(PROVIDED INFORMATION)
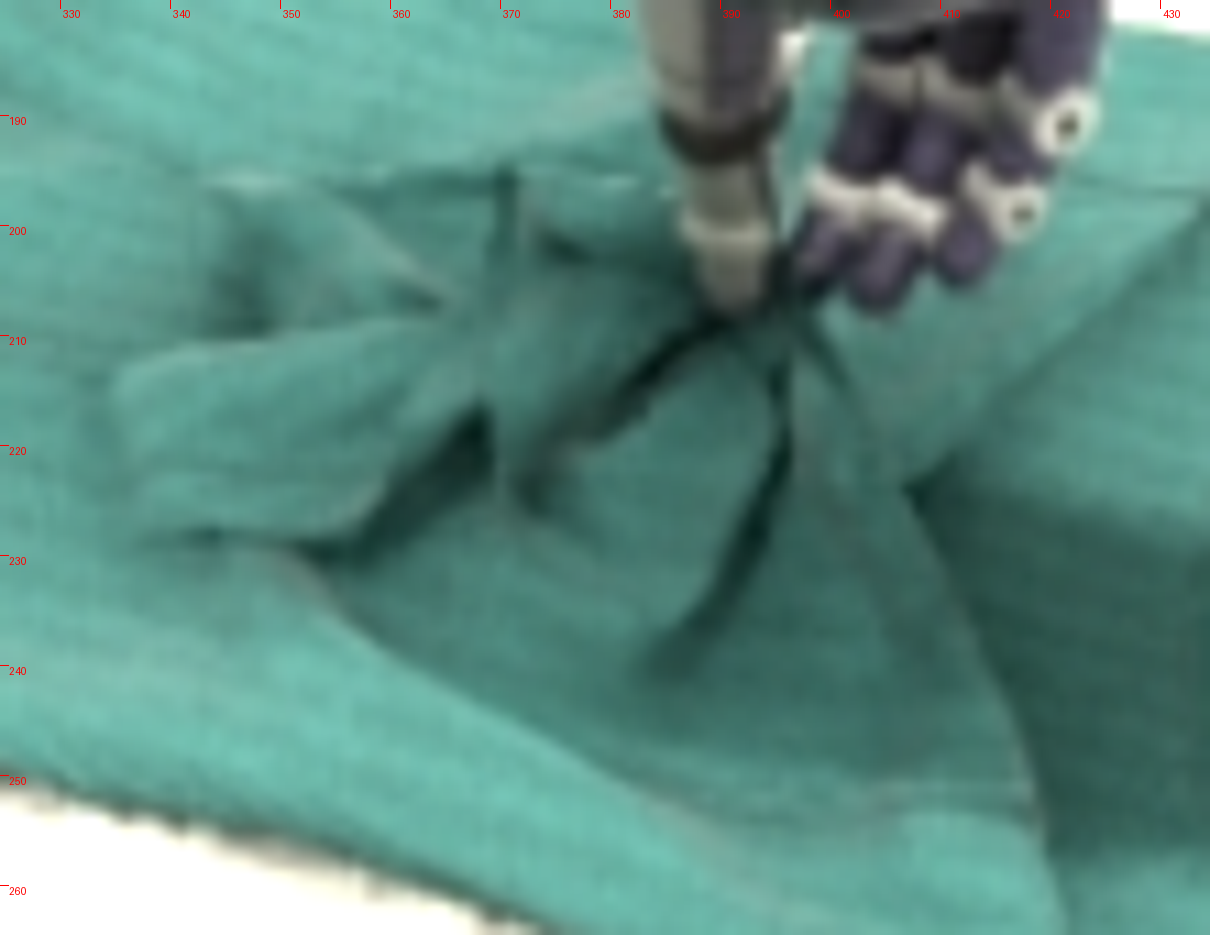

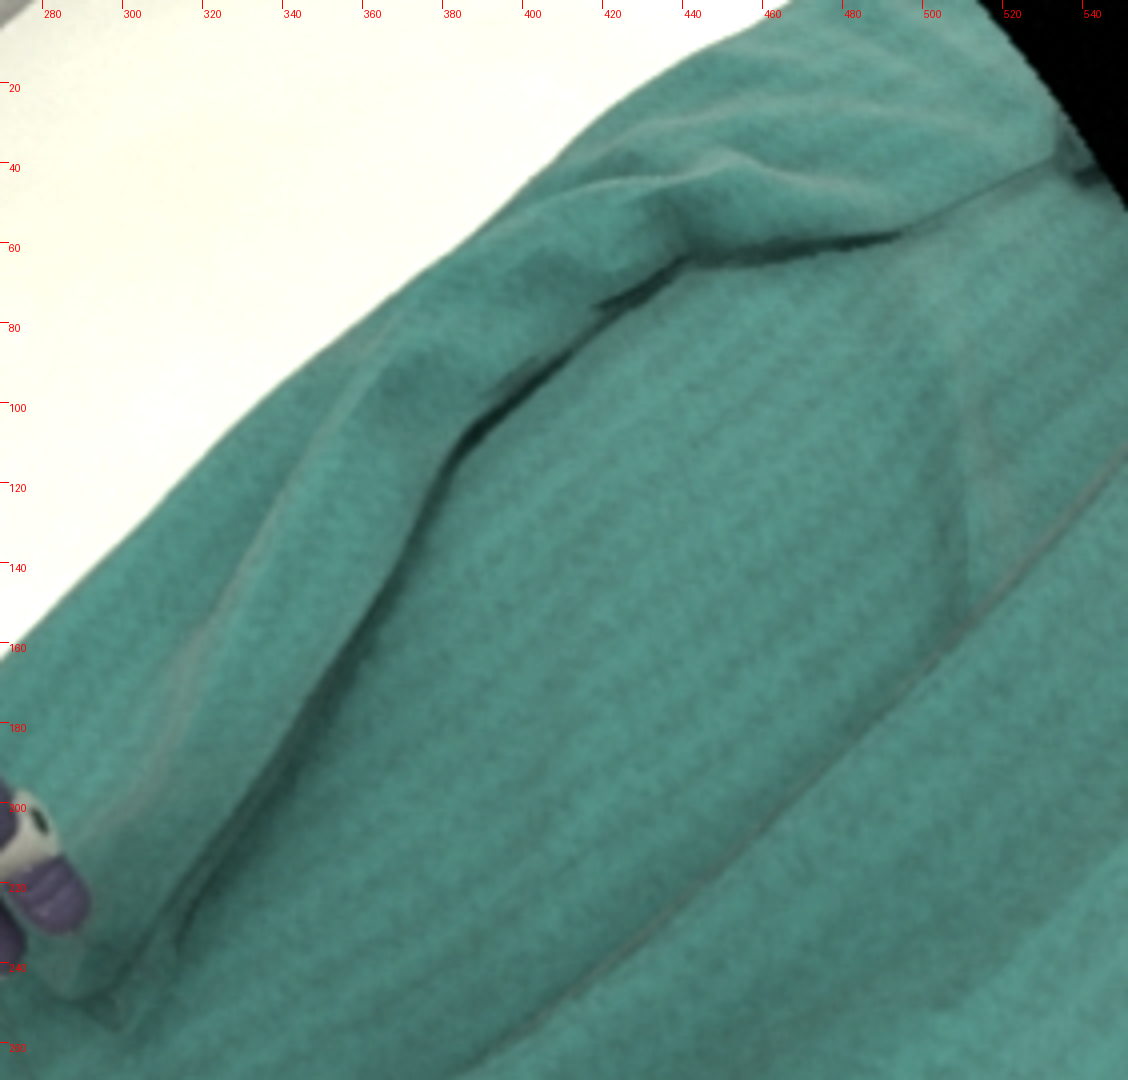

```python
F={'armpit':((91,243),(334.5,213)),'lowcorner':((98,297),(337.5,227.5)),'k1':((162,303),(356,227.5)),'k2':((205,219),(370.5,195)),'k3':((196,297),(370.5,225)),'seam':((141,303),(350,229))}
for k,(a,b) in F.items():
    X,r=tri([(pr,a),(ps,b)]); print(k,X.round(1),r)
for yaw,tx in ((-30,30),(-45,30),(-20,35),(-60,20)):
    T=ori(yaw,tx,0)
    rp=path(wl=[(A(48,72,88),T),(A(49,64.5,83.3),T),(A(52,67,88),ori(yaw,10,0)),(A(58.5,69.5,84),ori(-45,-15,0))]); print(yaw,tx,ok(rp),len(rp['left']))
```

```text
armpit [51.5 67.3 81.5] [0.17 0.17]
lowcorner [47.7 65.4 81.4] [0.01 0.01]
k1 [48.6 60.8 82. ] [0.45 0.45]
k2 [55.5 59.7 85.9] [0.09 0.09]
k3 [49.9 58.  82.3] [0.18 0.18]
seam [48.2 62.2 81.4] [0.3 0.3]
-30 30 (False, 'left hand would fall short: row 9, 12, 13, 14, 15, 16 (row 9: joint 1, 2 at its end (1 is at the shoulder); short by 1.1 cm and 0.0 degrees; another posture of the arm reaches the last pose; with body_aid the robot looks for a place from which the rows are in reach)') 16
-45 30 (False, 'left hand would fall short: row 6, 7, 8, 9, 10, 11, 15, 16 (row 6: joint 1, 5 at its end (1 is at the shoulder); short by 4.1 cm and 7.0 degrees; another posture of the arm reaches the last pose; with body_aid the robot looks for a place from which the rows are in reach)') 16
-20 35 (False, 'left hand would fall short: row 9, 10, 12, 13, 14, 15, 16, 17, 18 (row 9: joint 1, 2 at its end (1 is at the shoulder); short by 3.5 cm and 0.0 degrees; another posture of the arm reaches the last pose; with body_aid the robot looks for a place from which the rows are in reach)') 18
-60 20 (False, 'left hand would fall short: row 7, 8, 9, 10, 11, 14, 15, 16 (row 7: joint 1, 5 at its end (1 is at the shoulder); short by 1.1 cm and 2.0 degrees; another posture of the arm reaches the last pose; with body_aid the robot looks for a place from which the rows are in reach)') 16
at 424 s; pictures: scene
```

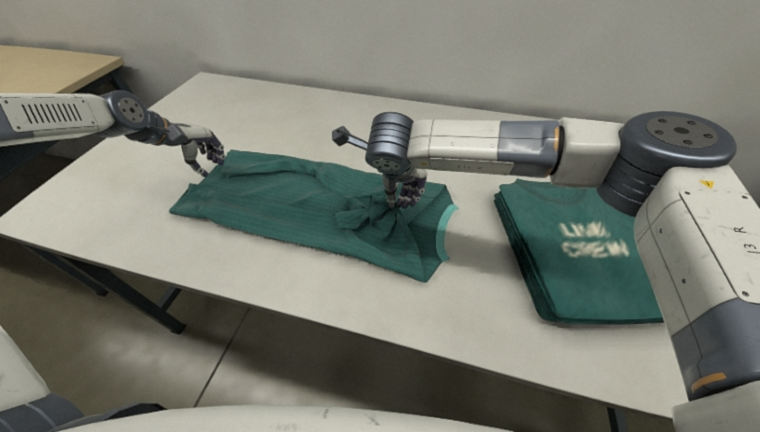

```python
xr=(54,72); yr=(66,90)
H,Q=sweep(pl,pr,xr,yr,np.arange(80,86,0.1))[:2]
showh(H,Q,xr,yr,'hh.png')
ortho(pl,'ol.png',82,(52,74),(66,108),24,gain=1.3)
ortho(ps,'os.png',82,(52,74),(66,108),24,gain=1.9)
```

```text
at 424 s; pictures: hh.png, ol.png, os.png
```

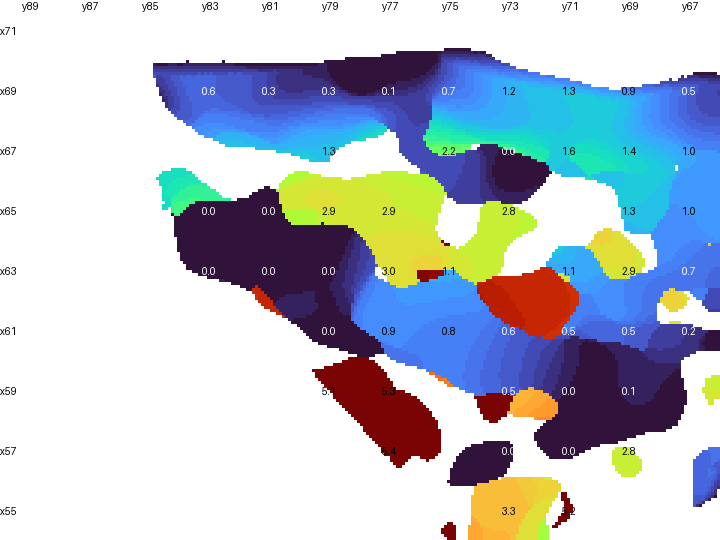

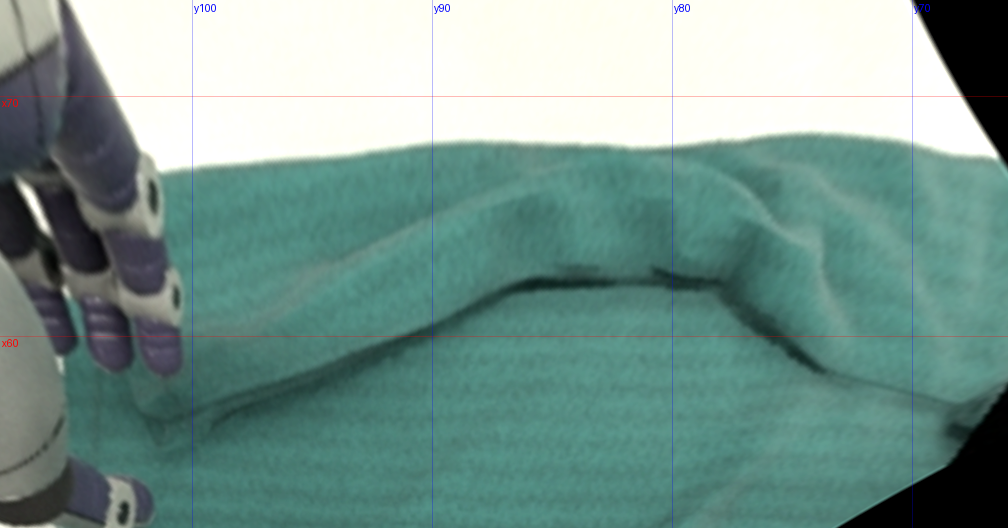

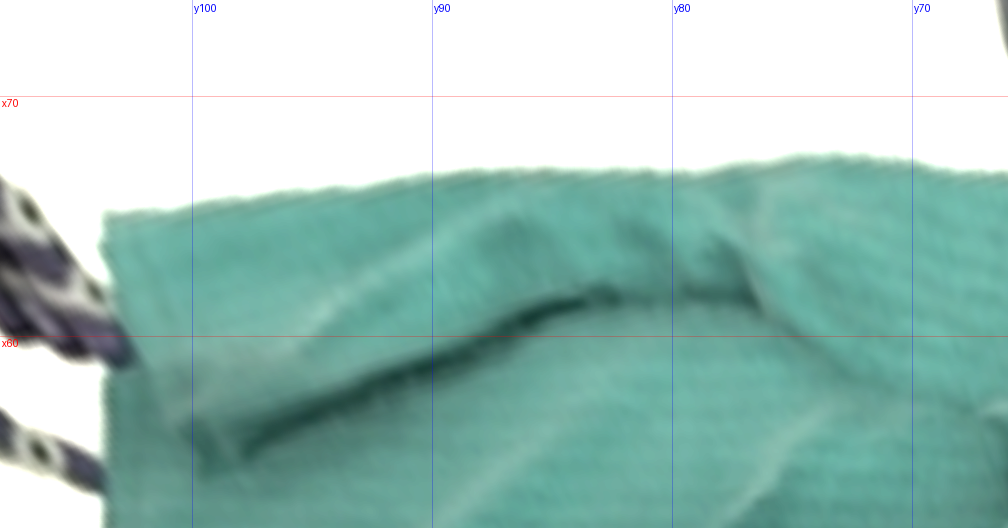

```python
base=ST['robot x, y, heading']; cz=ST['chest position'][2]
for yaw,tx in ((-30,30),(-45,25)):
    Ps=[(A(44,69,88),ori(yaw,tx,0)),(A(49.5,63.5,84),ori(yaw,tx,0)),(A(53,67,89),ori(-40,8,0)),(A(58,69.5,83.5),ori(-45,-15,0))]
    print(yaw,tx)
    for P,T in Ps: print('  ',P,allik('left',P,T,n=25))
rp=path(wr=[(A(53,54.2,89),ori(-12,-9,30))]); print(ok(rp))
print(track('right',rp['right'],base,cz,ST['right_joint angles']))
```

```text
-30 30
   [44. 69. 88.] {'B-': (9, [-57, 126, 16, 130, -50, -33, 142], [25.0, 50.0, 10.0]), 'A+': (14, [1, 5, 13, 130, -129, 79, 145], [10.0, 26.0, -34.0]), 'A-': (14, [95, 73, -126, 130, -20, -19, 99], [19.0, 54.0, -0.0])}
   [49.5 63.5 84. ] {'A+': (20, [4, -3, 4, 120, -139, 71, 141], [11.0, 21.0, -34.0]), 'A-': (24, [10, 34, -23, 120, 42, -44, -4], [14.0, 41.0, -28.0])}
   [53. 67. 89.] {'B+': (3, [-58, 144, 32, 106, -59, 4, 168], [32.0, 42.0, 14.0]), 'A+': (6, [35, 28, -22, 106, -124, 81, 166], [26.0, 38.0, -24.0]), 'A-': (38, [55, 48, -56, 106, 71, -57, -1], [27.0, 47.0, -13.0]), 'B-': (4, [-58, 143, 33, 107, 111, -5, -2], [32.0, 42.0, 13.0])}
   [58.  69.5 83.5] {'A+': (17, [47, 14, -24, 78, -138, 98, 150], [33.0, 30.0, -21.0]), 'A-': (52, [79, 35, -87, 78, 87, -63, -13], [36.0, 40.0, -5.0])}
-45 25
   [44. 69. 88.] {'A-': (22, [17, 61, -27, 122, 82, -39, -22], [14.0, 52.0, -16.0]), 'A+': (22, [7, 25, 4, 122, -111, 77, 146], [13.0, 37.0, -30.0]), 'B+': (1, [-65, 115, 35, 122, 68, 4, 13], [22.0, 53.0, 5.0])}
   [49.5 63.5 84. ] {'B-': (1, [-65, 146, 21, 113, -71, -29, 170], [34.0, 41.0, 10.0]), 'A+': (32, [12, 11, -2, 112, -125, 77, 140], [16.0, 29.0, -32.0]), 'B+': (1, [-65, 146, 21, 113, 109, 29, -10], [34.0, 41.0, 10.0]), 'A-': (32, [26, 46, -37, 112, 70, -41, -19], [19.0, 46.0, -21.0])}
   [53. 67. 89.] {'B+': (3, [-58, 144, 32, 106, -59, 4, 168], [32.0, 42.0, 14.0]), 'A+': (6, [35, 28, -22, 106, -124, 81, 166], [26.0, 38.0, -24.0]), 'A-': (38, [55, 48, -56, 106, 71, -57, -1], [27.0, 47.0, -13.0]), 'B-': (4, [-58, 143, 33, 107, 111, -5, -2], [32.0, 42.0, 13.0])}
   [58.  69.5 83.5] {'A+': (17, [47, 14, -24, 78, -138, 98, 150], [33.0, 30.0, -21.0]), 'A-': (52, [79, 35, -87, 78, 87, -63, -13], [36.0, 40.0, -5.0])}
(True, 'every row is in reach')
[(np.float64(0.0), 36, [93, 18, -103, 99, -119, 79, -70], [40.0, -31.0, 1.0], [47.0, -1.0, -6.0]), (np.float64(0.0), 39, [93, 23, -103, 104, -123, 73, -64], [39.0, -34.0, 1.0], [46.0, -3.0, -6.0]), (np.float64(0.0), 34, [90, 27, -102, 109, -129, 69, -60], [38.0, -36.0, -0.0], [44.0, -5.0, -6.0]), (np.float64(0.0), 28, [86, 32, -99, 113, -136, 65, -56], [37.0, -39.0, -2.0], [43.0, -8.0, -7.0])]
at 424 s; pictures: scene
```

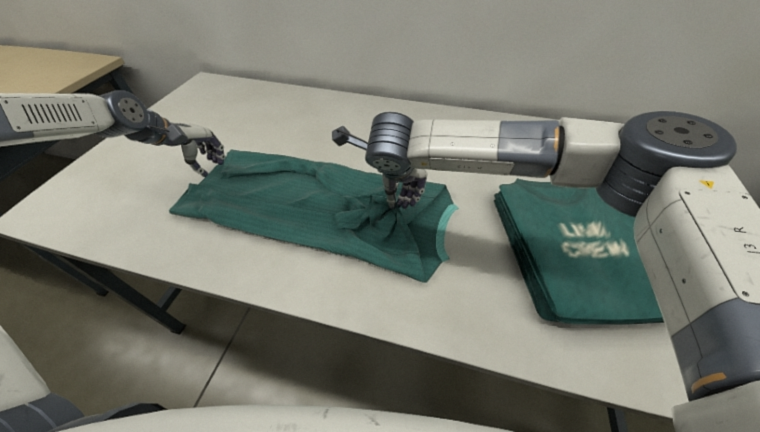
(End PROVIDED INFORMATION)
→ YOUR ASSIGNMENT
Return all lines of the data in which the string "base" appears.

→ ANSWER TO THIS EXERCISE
base=ST['robot x, y, heading']; cz=ST['chest position'][2]
print(track('right',rp['right'],base,cz,ST['right_joint angles']))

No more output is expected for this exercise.